S.MOHAMMED succède à Youssef dans la discrétion, le Maroc tout entier est encore sous le choc de la soumission
d'Abd El Krim. Le jeune sultan entend, cependant, ne concéder aux Français que le minimum de souveraineté.
Si la révolte d'Abd-El-Krim est l'évènement qui provoque le réveil du nationalisme marocain, c'est le "dahir berbère" du 16 mai 1930 qui est à l'origine du mouvement nationaliste marocain de l'entre deux-guerres.
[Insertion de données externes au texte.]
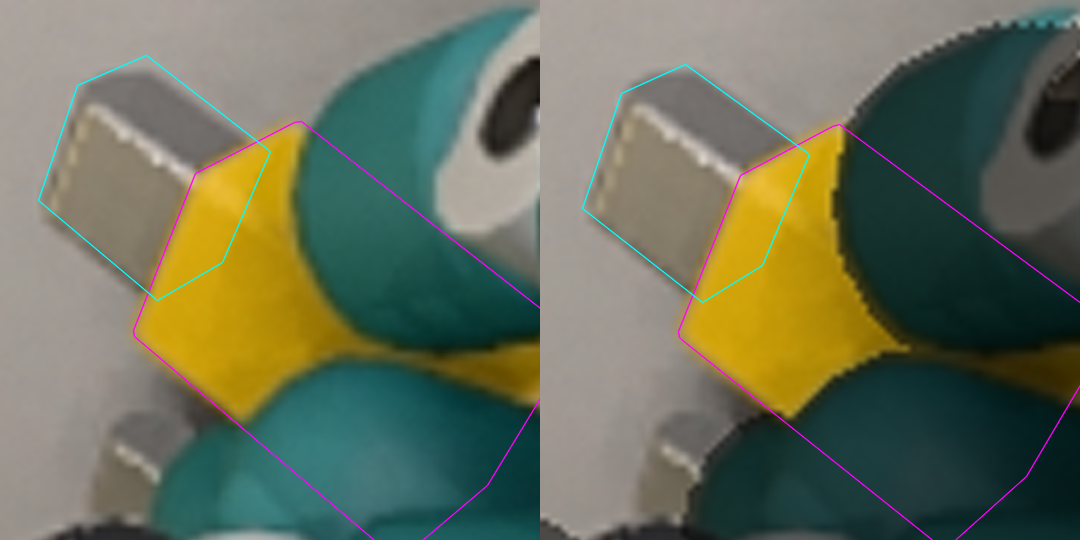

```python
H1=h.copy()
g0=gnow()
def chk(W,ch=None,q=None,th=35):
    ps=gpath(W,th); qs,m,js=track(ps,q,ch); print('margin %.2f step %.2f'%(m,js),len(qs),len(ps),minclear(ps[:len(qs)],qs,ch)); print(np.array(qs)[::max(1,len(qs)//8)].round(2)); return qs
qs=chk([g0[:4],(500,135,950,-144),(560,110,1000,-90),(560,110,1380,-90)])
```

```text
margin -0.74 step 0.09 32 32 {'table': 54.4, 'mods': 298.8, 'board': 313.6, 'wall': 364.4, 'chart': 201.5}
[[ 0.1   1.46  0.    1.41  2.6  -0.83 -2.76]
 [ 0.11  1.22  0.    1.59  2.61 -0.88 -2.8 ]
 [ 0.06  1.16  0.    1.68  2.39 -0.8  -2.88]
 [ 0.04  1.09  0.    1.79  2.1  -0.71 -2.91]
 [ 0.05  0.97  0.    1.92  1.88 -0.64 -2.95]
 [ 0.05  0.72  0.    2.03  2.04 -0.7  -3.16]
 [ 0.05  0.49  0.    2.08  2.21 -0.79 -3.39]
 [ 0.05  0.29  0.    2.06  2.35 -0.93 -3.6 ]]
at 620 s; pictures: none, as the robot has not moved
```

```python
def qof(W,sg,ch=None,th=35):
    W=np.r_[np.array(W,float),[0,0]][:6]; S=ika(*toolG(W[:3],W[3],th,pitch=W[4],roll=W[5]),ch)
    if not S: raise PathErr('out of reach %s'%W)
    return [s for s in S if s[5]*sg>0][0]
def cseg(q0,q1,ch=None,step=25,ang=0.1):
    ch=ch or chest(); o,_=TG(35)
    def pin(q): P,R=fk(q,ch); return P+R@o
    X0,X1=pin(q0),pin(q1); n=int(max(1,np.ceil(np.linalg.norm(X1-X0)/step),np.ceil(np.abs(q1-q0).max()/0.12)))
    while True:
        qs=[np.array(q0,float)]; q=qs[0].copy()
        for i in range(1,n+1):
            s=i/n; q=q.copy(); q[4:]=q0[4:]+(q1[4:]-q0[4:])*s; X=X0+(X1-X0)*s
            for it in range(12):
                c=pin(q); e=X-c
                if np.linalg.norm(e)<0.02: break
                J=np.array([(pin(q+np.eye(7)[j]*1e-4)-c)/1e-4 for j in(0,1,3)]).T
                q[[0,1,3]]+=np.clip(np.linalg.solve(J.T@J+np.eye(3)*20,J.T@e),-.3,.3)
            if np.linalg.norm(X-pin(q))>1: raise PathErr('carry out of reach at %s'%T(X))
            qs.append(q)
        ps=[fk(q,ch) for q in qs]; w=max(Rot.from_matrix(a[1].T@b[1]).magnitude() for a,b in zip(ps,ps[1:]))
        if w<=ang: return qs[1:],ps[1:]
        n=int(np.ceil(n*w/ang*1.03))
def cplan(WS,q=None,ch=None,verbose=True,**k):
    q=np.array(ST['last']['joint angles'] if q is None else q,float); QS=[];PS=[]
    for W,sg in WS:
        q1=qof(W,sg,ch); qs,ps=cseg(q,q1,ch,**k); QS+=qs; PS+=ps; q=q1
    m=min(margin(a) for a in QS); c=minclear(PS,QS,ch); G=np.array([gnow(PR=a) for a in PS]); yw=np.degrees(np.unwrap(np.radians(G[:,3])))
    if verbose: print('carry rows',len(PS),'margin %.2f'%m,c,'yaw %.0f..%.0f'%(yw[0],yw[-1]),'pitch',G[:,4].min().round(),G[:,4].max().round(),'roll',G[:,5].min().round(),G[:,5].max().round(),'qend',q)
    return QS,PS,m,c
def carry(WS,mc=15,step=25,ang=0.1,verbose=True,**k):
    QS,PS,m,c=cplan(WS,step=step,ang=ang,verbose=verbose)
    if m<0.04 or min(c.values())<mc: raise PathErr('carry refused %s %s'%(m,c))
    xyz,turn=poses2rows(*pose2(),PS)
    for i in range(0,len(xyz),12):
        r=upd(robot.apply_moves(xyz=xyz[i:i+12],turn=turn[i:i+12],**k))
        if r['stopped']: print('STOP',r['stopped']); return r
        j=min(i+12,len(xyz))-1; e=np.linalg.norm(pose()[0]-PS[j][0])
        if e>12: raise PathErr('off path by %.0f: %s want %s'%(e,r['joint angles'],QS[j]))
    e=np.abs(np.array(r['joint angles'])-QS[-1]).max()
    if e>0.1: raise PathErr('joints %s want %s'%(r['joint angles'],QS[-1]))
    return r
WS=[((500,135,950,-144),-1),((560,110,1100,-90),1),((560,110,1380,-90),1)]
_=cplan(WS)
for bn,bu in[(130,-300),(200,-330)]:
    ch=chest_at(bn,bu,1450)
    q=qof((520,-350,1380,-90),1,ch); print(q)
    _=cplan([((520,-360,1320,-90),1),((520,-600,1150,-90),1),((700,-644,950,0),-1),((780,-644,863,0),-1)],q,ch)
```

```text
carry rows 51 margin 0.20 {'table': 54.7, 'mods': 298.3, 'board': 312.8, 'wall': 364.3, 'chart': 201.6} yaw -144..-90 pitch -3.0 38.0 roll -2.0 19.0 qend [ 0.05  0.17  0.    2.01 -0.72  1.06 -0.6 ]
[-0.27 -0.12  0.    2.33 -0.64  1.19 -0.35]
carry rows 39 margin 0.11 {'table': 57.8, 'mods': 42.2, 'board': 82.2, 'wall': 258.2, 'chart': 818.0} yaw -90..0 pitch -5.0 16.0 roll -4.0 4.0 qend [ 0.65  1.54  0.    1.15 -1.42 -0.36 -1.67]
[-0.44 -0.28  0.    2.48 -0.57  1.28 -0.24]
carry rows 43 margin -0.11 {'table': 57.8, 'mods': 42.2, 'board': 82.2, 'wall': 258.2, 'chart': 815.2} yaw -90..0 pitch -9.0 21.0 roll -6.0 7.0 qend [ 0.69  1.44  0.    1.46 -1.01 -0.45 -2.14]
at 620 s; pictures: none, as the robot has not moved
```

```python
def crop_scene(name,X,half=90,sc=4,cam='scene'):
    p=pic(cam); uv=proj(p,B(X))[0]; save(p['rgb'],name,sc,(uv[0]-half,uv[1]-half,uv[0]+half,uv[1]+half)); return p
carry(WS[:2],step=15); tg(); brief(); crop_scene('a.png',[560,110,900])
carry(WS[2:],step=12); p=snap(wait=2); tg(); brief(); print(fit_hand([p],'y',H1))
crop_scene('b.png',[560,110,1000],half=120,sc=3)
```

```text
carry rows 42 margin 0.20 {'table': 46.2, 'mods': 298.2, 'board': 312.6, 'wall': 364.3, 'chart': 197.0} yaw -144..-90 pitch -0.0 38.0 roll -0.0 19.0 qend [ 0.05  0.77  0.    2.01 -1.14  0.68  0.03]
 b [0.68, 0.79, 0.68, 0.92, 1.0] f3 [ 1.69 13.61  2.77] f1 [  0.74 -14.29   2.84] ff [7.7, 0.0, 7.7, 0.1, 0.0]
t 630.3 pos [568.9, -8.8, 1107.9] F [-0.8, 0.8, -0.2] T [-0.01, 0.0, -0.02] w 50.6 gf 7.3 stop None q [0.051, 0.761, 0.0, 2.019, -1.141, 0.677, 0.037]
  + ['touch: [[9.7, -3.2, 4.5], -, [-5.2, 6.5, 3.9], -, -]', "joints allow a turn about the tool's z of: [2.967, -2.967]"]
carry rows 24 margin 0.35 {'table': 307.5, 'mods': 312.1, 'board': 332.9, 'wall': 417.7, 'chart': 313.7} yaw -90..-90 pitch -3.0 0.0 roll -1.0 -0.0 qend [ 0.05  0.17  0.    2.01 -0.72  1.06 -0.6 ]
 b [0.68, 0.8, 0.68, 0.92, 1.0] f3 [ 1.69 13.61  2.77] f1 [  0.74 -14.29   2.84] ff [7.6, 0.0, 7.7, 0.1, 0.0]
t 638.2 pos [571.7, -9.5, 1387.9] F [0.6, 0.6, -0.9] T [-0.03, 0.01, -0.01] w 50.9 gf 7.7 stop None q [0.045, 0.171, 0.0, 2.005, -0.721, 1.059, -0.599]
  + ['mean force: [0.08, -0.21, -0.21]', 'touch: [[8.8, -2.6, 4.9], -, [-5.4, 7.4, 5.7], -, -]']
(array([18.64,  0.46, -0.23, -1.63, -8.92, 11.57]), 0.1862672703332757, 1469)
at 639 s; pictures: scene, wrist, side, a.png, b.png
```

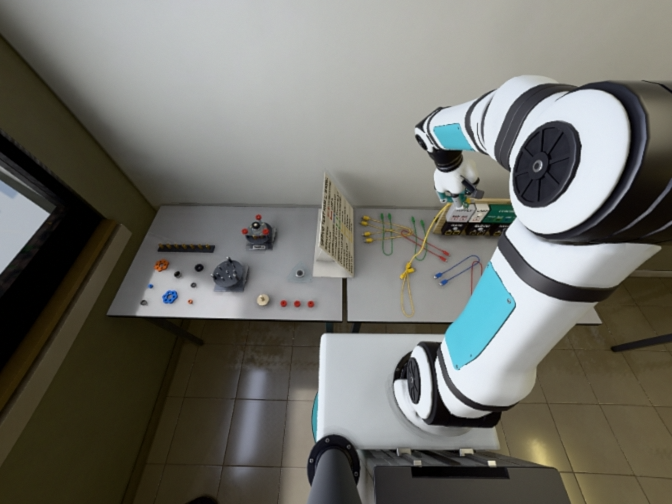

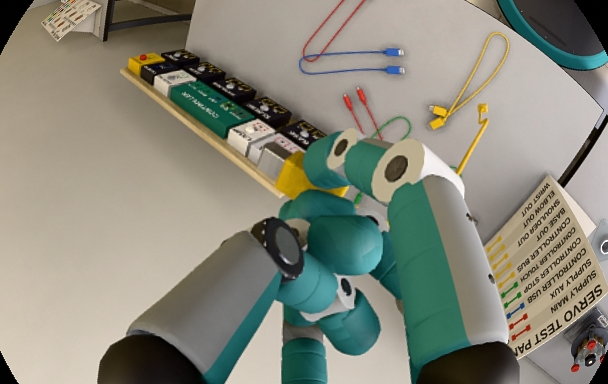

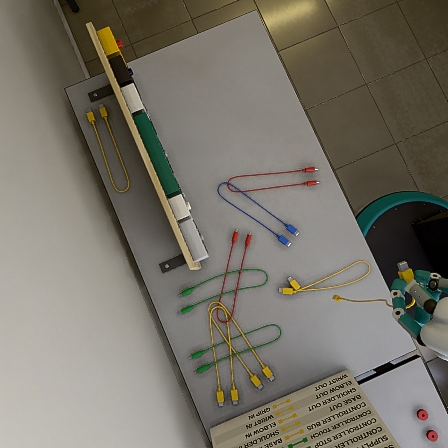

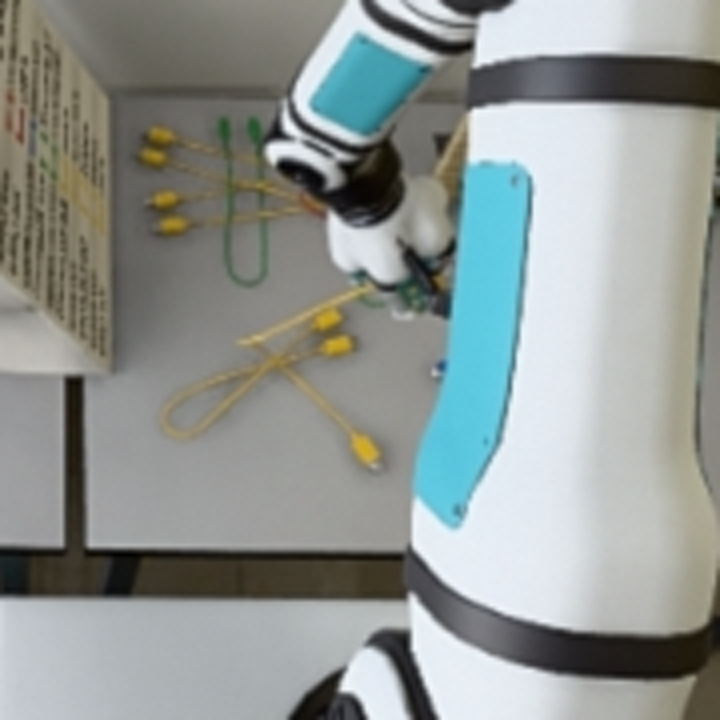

Le jeune souverain qui signe ce dahir, ne prend d'ailleurs pas immédiatement la mesure de ce que ce dahir représentera pour la nation marocaine.
De nos jours, ce dahir divise encore les communautés berbères et arabes marocaines, certains berbérophones n'hésitant pas à dire que l'exploitation politique du dahir a fait beaucoup de mal à la cause amazighe pendant plusieurs décennies.
Dès 1914, Lyautey avait souhaité respecter les coutumes berbères dans les tribus pacifiées, et avait initié le dahir du 11 septembre 1914 qui prescrivait le respect des coutumes berbères dans ces tribus.
Les djemaa judiciaires, organes d'arbitrage traditionnel, étaient devenues de véritables juridictions en 1915.
Le dahir du 16 mai 1930 que signe le jeune sultan Sidi Mohammed va plus loin,
puisque il crée des tribunaux coutumiers de 1ère instance et des tribunaux coutumiers d'appel, mais au-delà c'est son article 6 qui provoque la colère des musulmans.
Par cet article, il est stipulé que "pour la répression des crimes commis en pays Berbère, les juridictions françaises seraient compétentes , quelque soit la condition de l'auteur."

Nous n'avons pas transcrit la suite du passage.